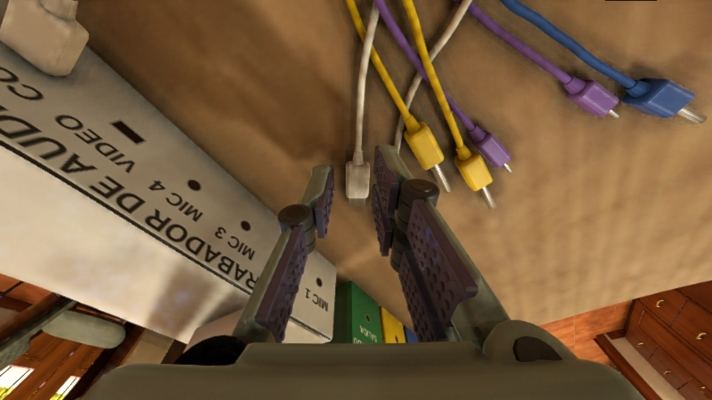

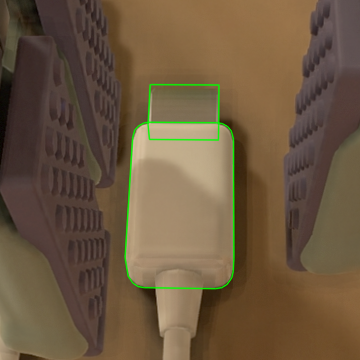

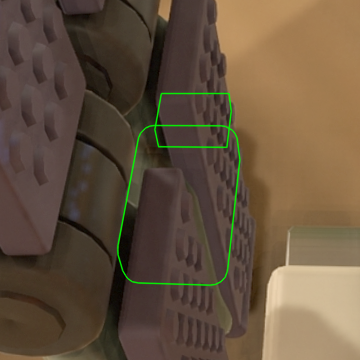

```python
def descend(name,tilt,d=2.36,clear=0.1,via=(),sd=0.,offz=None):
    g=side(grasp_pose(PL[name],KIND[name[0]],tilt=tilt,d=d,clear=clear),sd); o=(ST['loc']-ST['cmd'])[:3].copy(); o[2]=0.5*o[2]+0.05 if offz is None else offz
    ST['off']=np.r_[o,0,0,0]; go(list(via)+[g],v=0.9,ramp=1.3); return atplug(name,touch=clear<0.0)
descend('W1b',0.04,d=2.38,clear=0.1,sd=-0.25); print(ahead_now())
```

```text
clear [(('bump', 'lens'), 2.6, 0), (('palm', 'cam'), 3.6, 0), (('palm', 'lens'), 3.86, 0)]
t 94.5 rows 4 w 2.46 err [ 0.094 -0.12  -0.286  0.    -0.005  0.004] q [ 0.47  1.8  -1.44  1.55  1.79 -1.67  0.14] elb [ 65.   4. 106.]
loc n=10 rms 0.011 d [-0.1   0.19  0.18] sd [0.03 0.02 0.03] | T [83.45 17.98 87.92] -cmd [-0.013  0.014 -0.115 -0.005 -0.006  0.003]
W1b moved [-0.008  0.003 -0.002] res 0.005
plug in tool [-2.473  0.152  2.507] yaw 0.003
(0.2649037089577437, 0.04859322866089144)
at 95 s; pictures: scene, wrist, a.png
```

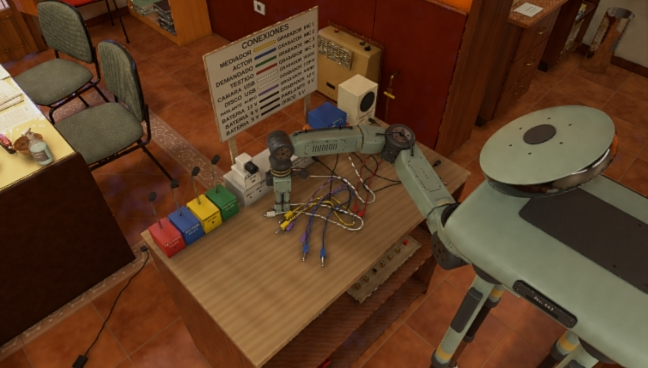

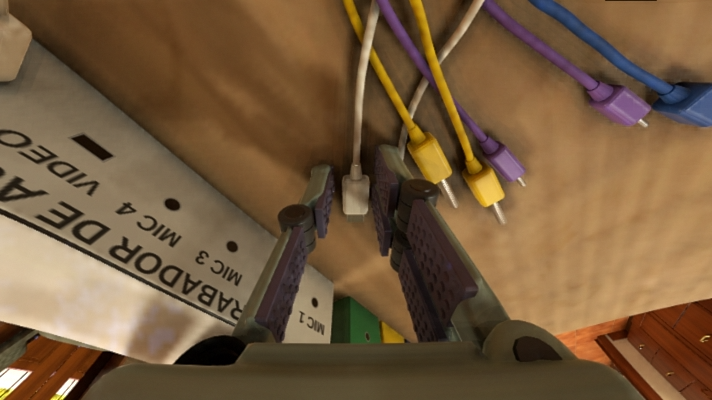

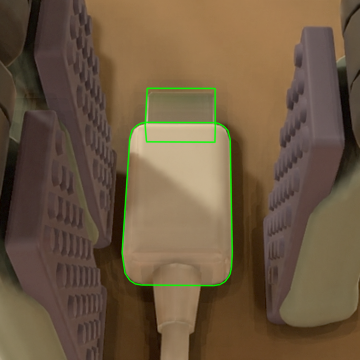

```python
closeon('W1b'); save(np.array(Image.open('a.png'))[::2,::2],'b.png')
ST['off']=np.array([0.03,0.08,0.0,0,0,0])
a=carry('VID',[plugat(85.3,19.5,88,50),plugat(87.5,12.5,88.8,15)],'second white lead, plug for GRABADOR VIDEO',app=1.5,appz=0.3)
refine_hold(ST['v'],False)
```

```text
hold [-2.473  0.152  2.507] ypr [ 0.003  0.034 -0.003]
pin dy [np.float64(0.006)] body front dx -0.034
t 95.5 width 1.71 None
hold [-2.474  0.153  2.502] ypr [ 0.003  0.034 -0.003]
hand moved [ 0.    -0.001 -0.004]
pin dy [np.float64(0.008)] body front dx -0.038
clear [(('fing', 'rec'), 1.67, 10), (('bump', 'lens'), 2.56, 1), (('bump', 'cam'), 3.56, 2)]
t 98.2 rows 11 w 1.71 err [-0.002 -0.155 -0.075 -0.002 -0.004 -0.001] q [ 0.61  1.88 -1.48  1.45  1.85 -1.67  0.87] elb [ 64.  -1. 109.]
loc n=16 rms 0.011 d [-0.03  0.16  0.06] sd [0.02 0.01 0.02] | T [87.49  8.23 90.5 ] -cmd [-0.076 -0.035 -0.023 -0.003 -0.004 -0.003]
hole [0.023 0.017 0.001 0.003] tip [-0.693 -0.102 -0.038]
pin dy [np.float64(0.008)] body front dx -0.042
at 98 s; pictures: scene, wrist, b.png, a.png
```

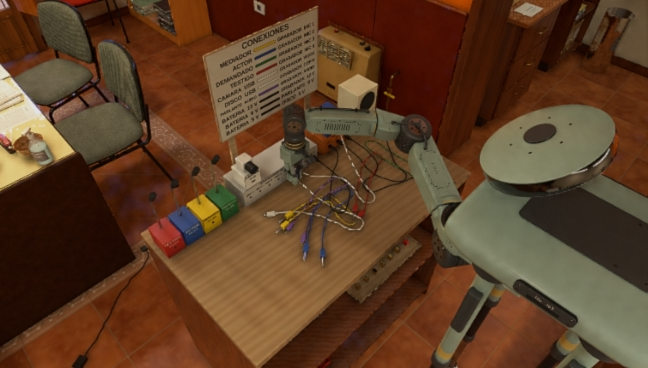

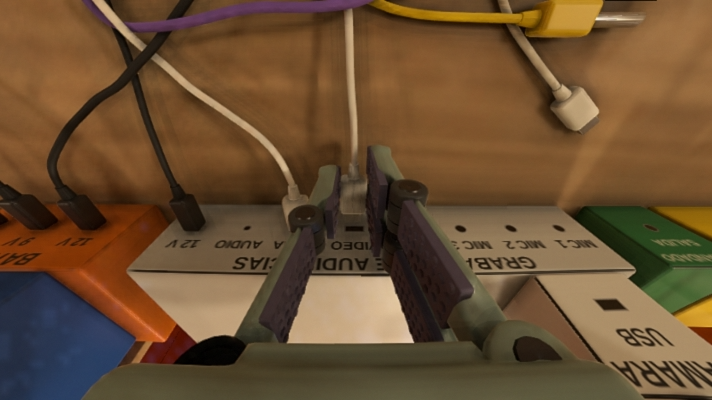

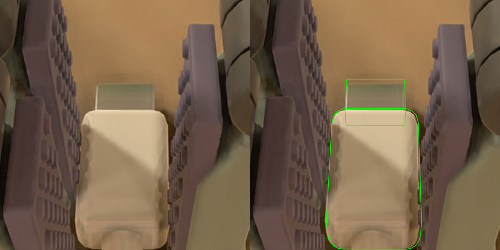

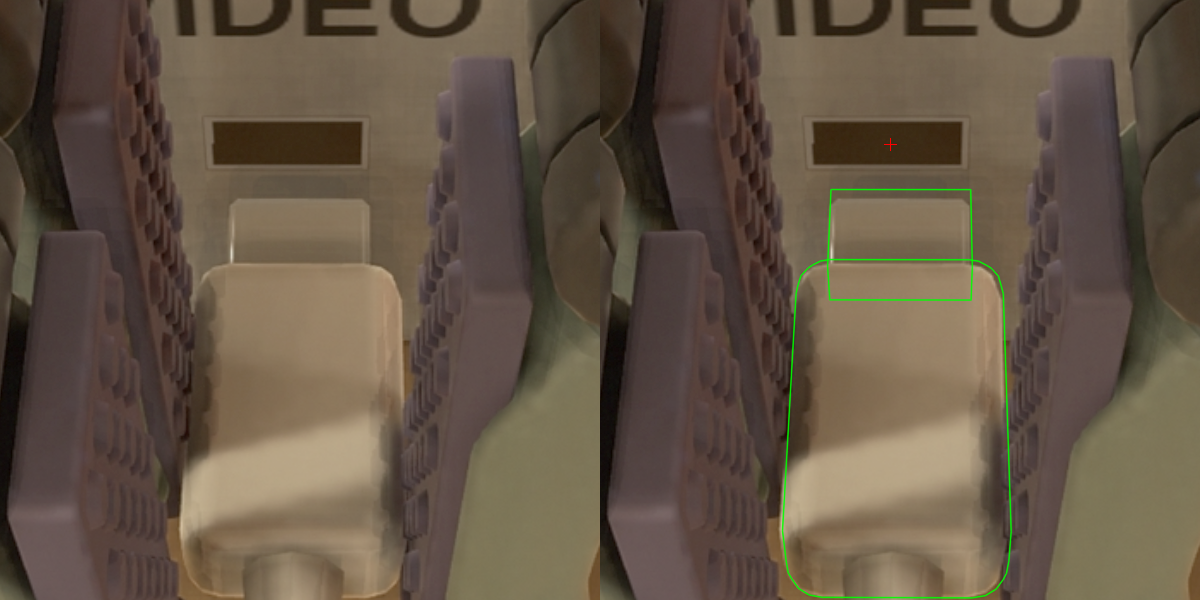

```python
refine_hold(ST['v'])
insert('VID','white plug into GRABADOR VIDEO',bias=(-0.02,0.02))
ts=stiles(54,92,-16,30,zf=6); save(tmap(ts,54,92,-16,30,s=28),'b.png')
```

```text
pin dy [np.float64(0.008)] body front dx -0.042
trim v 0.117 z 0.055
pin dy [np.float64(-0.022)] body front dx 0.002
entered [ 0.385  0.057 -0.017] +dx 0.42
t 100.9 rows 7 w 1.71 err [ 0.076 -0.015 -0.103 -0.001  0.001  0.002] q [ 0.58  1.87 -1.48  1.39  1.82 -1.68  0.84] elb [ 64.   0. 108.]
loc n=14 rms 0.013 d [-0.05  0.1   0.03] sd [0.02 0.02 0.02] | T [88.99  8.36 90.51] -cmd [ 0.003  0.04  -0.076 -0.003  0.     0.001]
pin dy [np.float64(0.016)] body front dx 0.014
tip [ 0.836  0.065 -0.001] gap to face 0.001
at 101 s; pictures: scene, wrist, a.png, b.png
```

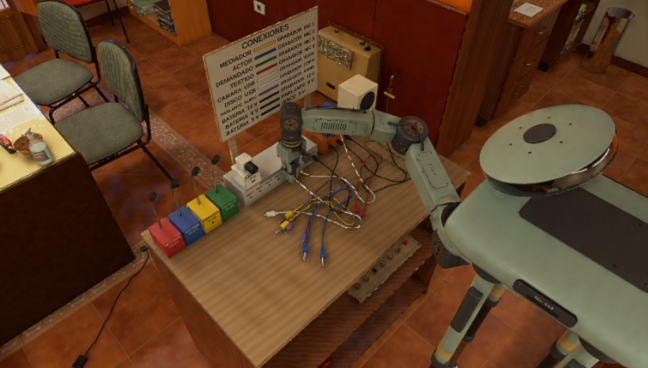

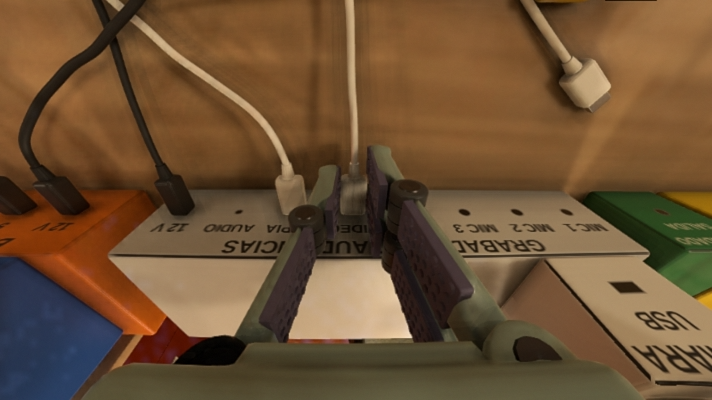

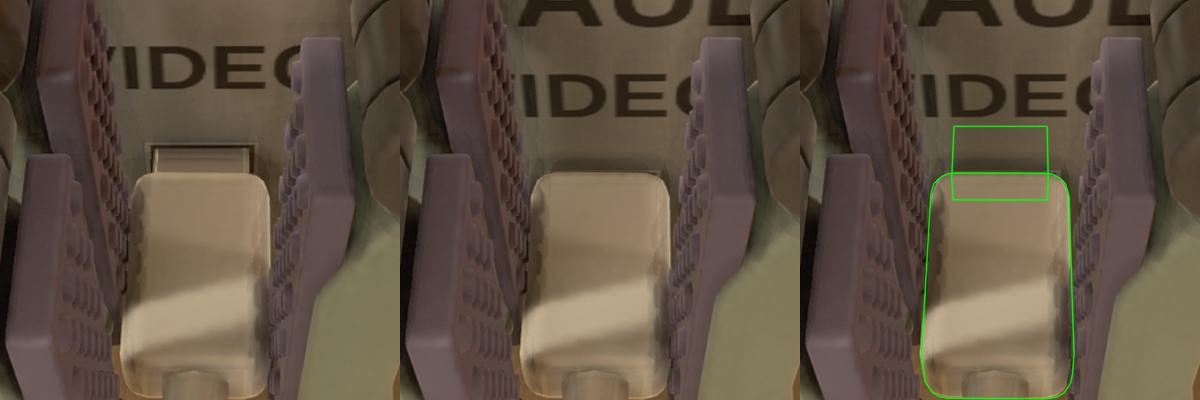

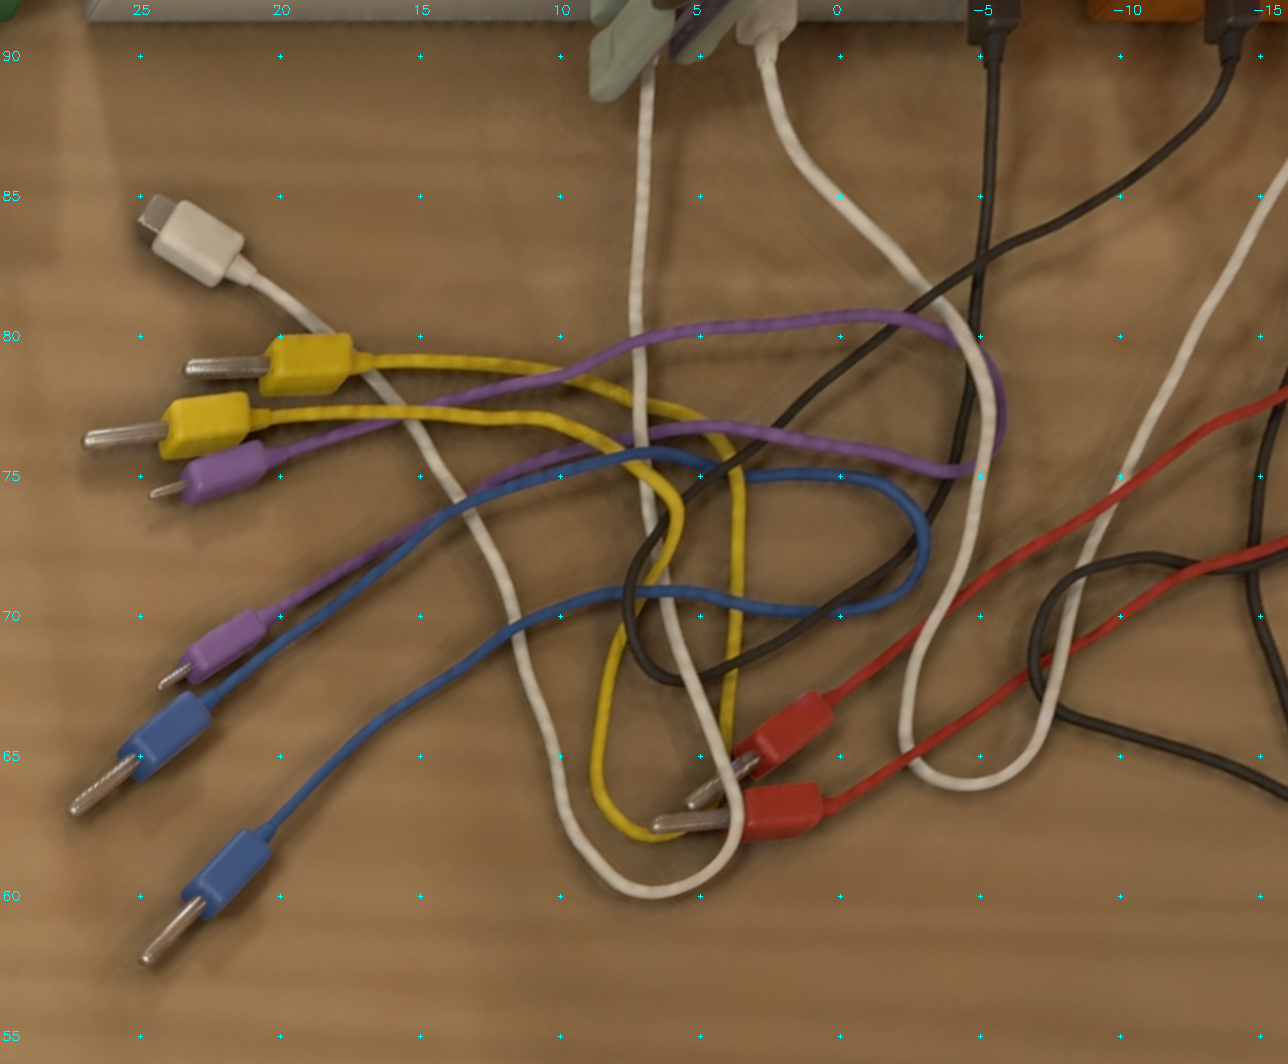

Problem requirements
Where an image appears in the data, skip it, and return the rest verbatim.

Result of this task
```python
def descend(name,tilt,d=2.36,clear=0.1,via=(),sd=0.,offz=None):
    g=side(grasp_pose(PL[name],KIND[name[0]],tilt=tilt,d=d,clear=clear),sd); o=(ST['loc']-ST['cmd'])[:3].copy(); o[2]=0.5*o[2]+0.05 if offz is None else offz
    ST['off']=np.r_[o,0,0,0]; go(list(via)+[g],v=0.9,ramp=1.3); return atplug(name,touch=clear<0.0)
descend('W1b',0.04,d=2.38,clear=0.1,sd=-0.25); print(ahead_now())
```

```text
clear [(('bump', 'lens'), 2.6, 0), (('palm', 'cam'), 3.6, 0), (('palm', 'lens'), 3.86, 0)]
t 94.5 rows 4 w 2.46 err [ 0.094 -0.12  -0.286  0.    -0.005  0.004] q [ 0.47  1.8  -1.44  1.55  1.79 -1.67  0.14] elb [ 65.   4. 106.]
loc n=10 rms 0.011 d [-0.1   0.19  0.18] sd [0.03 0.02 0.03] | T [83.45 17.98 87.92] -cmd [-0.013  0.014 -0.115 -0.005 -0.006  0.003]
W1b moved [-0.008  0.003 -0.002] res 0.005
plug in tool [-2.473  0.152  2.507] yaw 0.003
(0.2649037089577437, 0.04859322866089144)
at 95 s; pictures: scene, wrist, a.png
```




```python
closeon('W1b'); save(np.array(Image.open('a.png'))[::2,::2],'b.png')
ST['off']=np.array([0.03,0.08,0.0,0,0,0])
a=carry('VID',[plugat(85.3,19.5,88,50),plugat(87.5,12.5,88.8,15)],'second white lead, plug for GRABADOR VIDEO',app=1.5,appz=0.3)
refine_hold(ST['v'],False)
```

```text
hold [-2.473  0.152  2.507] ypr [ 0.003  0.034 -0.003]
pin dy [np.float64(0.006)] body front dx -0.034
t 95.5 width 1.71 None
hold [-2.474  0.153  2.502] ypr [ 0.003  0.034 -0.003]
hand moved [ 0.    -0.001 -0.004]
pin dy [np.float64(0.008)] body front dx -0.038
clear [(('fing', 'rec'), 1.67, 10), (('bump', 'lens'), 2.56, 1), (('bump', 'cam'), 3.56, 2)]
t 98.2 rows 11 w 1.71 err [-0.002 -0.155 -0.075 -0.002 -0.004 -0.001] q [ 0.61  1.88 -1.48  1.45  1.85 -1.67  0.87] elb [ 64.  -1. 109.]
loc n=16 rms 0.011 d [-0.03  0.16  0.06] sd [0.02 0.01 0.02] | T [87.49  8.23 90.5 ] -cmd [-0.076 -0.035 -0.023 -0.003 -0.004 -0.003]
hole [0.023 0.017 0.001 0.003] tip [-0.693 -0.102 -0.038]
pin dy [np.float64(0.008)] body front dx -0.042
at 98 s; pictures: scene, wrist, b.png, a.png
```





```python
refine_hold(ST['v'])
insert('VID','white plug into GRABADOR VIDEO',bias=(-0.02,0.02))
ts=stiles(54,92,-16,30,zf=6); save(tmap(ts,54,92,-16,30,s=28),'b.png')
```

```text
pin dy [np.float64(0.008)] body front dx -0.042
trim v 0.117 z 0.055
pin dy [np.float64(-0.022)] body front dx 0.002
entered [ 0.385  0.057 -0.017] +dx 0.42
t 100.9 rows 7 w 1.71 err [ 0.076 -0.015 -0.103 -0.001  0.001  0.002] q [ 0.58  1.87 -1.48  1.39  1.82 -1.68  0.84] elb [ 64.   0. 108.]
loc n=14 rms 0.013 d [-0.05  0.1   0.03] sd [0.02 0.02 0.02] | T [88.99  8.36 90.51] -cmd [ 0.003  0.04  -0.076 -0.003  0.     0.001]
pin dy [np.float64(0.016)] body front dx 0.014
tip [ 0.836  0.065 -0.001] gap to face 0.001
at 101 s; pictures: scene, wrist, a.png, b.png
```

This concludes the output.